Constitutional & Legal Dimension  

  • Article 345: State Legislature empowered to adopt any language for official purposes.
  • Article 347: Protection of linguistic minorities at district/local level.
  • Article 350A: Instruction in mother tongue at primary stage.
  • Article 350B: Special Officer for Linguistic Minorities.
  • Judicial Context:
    • Supreme Court of India ruling: Centre cannot indefinitely delay State Bills → led to revival of the Bill after 10 years (earlier version passed in 2015).

Inference: Bill operates within constitutional limits, balancing State autonomy and minority rights.

Federalism Dimension

  • Asymmetric linguistic federalism: India’s linguistic States are approximations, not homogenous units.
  • Migration has blurred linguistic borders, increasing multilingual coexistence.
  • Language policy must reflect cooperative federalism, not competitive cultural politics.
  • Opposition from other States reflects extra-territorial anxieties, not constitutional violation.

Social Dimension

  • Linguistic pluralism is a core feature of Indian society.
  • Risk of identity-based mobilisation if language debates turn adversarial.
  • Protection of majority language need not imply marginalisation of minorities if safeguards are credible and implemented in good faith.

Governance & Administrative Dimension 

  • Official language laws aim to:
    • Improve administrative accessibility.
    • Strengthen cultural confidence of States.
  • However, poor communication and politicisation can:
    • Undermine inter-State trust.
    • Trigger unnecessary Centre–State frictions.

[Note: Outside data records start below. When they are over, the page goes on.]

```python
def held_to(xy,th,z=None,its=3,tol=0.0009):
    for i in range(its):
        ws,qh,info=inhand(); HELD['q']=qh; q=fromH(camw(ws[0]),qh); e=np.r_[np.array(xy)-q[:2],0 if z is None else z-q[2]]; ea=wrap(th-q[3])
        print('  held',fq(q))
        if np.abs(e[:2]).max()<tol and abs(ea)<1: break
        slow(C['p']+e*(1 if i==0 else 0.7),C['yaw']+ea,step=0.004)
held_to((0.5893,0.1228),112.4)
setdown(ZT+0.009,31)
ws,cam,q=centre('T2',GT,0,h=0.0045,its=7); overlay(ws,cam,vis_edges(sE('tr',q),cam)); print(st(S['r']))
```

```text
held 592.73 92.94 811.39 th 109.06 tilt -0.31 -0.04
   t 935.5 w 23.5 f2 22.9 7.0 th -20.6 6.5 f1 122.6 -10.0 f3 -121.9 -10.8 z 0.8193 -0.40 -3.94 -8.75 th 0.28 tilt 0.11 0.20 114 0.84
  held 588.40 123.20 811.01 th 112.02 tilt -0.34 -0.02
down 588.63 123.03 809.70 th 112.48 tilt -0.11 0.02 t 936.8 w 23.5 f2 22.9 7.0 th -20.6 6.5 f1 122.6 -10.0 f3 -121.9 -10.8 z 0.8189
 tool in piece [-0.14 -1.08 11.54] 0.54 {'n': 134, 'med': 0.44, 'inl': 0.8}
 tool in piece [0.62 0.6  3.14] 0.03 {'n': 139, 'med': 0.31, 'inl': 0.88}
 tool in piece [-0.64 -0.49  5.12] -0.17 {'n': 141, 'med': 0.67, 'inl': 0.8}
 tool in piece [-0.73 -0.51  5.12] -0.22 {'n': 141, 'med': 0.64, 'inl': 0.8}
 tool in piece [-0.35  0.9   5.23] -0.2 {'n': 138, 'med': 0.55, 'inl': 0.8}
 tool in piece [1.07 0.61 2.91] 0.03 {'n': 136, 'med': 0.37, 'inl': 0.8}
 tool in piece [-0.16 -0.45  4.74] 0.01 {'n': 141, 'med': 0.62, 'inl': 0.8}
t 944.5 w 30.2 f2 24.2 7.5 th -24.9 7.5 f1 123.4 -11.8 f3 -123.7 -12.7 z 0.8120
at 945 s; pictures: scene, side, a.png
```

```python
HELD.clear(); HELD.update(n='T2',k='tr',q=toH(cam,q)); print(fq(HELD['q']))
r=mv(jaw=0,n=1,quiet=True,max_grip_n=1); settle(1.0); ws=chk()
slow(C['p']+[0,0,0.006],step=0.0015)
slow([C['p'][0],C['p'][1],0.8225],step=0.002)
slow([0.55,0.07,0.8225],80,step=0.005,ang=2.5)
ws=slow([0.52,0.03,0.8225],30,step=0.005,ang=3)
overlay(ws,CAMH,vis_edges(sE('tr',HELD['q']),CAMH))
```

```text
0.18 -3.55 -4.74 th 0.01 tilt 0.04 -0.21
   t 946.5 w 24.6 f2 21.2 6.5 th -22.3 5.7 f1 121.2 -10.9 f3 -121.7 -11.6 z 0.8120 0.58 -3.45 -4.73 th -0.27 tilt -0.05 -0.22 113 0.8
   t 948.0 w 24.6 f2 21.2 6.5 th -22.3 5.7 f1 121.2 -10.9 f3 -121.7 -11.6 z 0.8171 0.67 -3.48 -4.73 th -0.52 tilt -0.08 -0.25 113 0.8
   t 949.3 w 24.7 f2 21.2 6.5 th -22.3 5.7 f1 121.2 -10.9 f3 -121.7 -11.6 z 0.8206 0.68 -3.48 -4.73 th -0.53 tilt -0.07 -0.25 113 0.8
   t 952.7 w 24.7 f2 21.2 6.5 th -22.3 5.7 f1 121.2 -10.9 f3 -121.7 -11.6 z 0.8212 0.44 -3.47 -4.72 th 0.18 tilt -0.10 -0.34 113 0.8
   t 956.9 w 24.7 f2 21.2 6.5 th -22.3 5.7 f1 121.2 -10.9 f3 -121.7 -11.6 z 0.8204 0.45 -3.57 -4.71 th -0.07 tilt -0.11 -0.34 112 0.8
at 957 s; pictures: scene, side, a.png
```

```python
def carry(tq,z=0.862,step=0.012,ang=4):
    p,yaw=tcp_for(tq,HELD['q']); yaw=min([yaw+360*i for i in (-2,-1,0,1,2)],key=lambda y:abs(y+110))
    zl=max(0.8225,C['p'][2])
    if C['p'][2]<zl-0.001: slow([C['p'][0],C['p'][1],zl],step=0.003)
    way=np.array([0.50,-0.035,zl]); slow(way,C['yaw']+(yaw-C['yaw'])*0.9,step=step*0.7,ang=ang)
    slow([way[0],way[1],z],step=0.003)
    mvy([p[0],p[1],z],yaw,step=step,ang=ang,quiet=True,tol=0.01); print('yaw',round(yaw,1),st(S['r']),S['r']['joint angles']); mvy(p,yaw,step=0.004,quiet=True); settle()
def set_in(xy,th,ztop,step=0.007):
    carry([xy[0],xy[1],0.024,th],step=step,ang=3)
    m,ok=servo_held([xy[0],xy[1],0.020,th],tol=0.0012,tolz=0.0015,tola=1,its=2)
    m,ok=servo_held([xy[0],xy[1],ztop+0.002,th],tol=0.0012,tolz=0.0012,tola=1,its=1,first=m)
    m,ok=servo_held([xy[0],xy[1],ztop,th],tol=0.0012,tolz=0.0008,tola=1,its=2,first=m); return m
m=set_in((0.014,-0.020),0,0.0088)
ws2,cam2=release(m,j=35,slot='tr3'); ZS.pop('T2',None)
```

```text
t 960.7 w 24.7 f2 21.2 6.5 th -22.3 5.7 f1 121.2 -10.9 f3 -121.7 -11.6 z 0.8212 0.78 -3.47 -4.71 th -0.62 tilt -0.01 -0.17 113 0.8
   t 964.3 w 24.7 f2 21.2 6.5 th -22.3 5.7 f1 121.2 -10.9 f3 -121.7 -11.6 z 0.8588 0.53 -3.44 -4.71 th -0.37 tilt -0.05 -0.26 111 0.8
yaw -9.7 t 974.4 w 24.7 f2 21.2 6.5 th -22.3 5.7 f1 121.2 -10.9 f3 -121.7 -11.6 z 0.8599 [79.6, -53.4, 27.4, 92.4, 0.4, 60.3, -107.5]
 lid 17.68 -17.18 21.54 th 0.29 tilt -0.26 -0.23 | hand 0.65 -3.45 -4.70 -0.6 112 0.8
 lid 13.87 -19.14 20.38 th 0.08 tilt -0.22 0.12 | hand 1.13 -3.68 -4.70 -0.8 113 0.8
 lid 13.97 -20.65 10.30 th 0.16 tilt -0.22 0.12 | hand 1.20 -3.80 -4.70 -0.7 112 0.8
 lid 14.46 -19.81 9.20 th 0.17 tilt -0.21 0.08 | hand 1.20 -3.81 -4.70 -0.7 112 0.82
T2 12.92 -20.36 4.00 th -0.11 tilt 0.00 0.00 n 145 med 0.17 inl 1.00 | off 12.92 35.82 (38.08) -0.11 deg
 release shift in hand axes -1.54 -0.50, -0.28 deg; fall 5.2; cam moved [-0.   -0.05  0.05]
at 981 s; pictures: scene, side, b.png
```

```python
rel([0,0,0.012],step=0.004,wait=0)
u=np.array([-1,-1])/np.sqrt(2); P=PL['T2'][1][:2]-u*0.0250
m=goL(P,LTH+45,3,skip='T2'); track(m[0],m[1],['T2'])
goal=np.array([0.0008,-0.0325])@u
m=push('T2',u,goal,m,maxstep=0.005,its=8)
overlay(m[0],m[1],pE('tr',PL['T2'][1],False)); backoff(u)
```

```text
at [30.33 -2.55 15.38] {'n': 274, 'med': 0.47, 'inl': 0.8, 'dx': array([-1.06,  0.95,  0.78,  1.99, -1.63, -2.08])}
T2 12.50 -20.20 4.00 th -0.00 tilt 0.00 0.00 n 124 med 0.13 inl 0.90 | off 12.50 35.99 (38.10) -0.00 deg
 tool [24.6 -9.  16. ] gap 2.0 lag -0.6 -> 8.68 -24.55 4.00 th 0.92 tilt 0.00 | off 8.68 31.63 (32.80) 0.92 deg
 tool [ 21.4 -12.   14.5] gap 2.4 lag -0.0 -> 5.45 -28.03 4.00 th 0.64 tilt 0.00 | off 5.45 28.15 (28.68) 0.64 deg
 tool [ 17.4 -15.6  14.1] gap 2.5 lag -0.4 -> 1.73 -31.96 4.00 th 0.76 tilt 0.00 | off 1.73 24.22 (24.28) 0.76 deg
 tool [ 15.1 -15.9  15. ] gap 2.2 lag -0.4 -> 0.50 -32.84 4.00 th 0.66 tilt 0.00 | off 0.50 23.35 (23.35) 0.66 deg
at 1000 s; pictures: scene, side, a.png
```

National Integration & Nation-Building

  • Language is both a cultural resource and a potential fault line.
  • Editorial stresses that the challenge is to:
    • Give every language its rightful place in administration and public sphere.
    • Avoid hostilities between communities.
  • Nation-building requires dialogue, not dominance.

Institutional Mechanisms Highlighted

  • Inter-State Council
    • Intended forum for resolving Centre–State and inter-State disputes.
    • Currently dormant and underutilised.
    • Editorial calls for strengthening its authority and role in language-related disputes.

Criticisms

  • Misinterpretation risk: Language laws easily politicised beyond text.
  • Centres inconsistency: Claims to promote all Indian languages but delays State legislation.
  • Dormant federal forums: Lack of structured dialogue escalates disputes to political arenas.
  • Hindi-centrism anxiety: Fear of “one-language cultural agenda” persists among non-Hindi States.

Way Forward 

  • Good-faith dialogue among linguistic groups at State and national levels.
  • Revitalise the Inter-State Council as a neutral mediator.
  • Transparent communication by States on minority safeguards in language laws.
  • Reinforce constitutional offices like Special Officer for Linguistic Minorities.
  • National language policy must be plural, not hierarchical, aligning with cultural federalism.

Prelims Pointers

  • States derive power to adopt official language from Article 345.
  • Linguistic minority protections are constitutionally guaranteed (Arts. 347, 350A, 350B).
  • Supreme Court has held that State Bills cannot be kept pending indefinitely by the Centre.
  • Inter-State Council is under Article 263.